The California Supreme Court made it more difficult Monday for employers to classify their workers as independent contractors.
The unanimous decision has implications for the growing gig economy, such as Uber, but it could extend to nearly every employment sector.
The ruling came in a class-action lawsuit against Dynamex Operations West Inc. a package and document delivery company. The suit charged that Dynamex misclassified its delivery drivers as independent contractors rather than employees.
The hiring of workers as independent contractors — not subject to government rules on minimum wage, overtime and rest breaks — has exploded. A 2016 study by economists at Harvard and Princeton universities estimated 12.5 million people were considered independent contractors, or 8.4% of the U.S. workforce.

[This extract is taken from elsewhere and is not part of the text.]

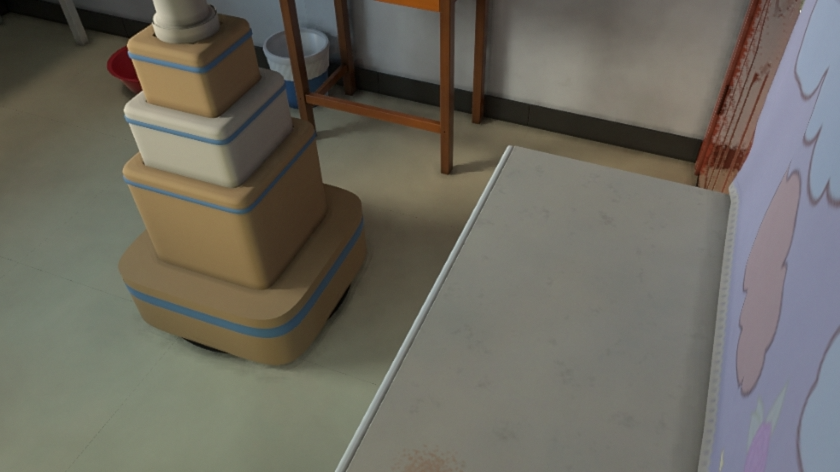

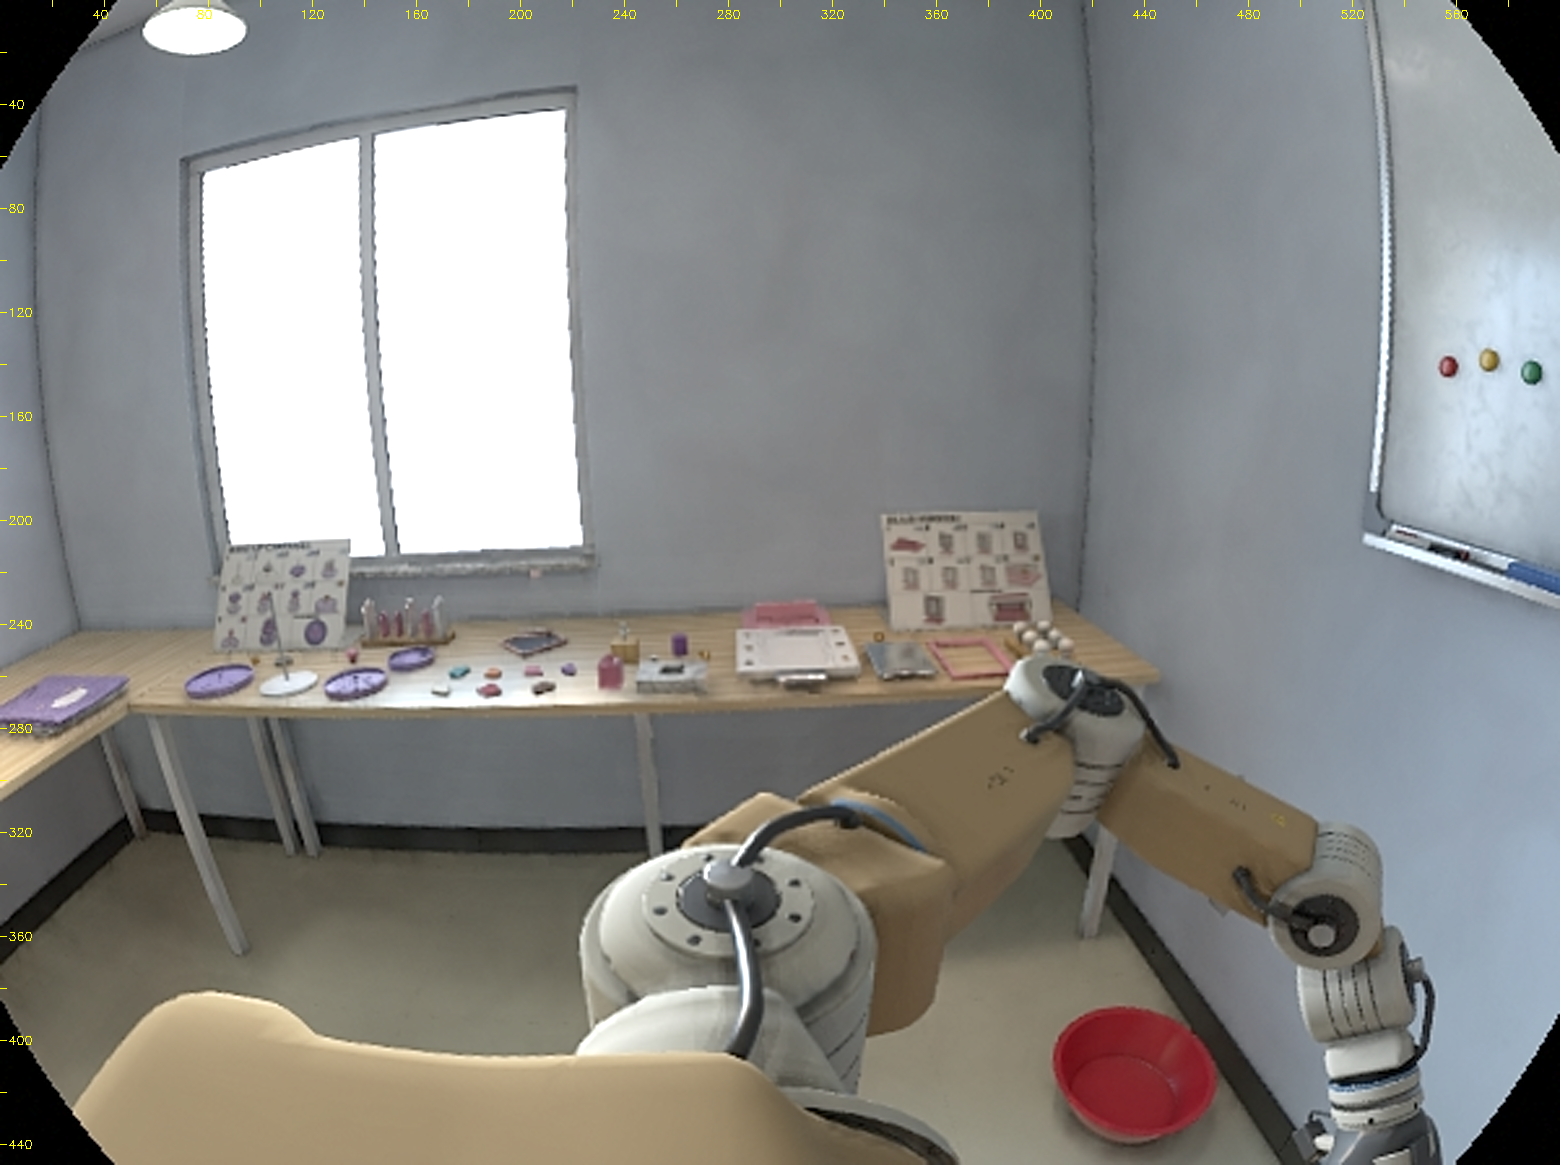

The ruling is likely to lead many employers in California to immediately question whether they should reclassify independent contractors rather than face stiff fines for misclassification, employment lawyers said.
To classify someone as an independent contractor, businesses must show that the worker is free from the control and direction of the employer; performs work that is outside the hirer’s core business; and customarily engages in “an independently established trade, occupation or business.”
“When a worker has not independently decided to engage in an independently established business but instead is simply designated an independent contractor … there is a substantial risk that the hiring business is attempting to evade the demands of an applicable wage order through misclassification,” Chief Justice Tani Cantil-Sakauye wrote for the court.
A worker may be denied the status of employee “only if the worker is the type of traditional independent contractor — such as an independent plumber or electrician — who would not reasonably have been viewed as working in the hiring business,” the court said.
The court offered examples: A plumber temporarily hired by a store to repair a leak or an electrician to install a line would be an independent contractor. But a seamstress who works at home to make dresses for a clothing manufacturer from cloth and patterns supplied by the company, or a cake decorator who works on a regular basis on custom-designed cakes would be employees.
The court said wage laws were adopted to protect workers’ health and safety and enable them to earn a living. The laws also shield the public from having to assume financial responsibility for workers earning substandard wages or working in unhealthy or unsafe conditions.
Worker classification is the core issue in recent labor disputes between unions and trucking firms serving the Los Angeles and Long Beach ports.
“This is an effort to level the unequal playing field — misclassified workers have been taken advantage of for decades,” said Julie Gutman Dickinson, an attorney for the Teamsters Union’s port trucking campaign.
The California Labor Commissioner’s Office and the courts have repeatedly found that port truck drivers were misclassified.
Under the new standard, drivers for Uber and Lyft should be classified as employees because those companies’ usual course of business is providing rides, said Michael Chasalow, a professor at the USC Gould School of Law.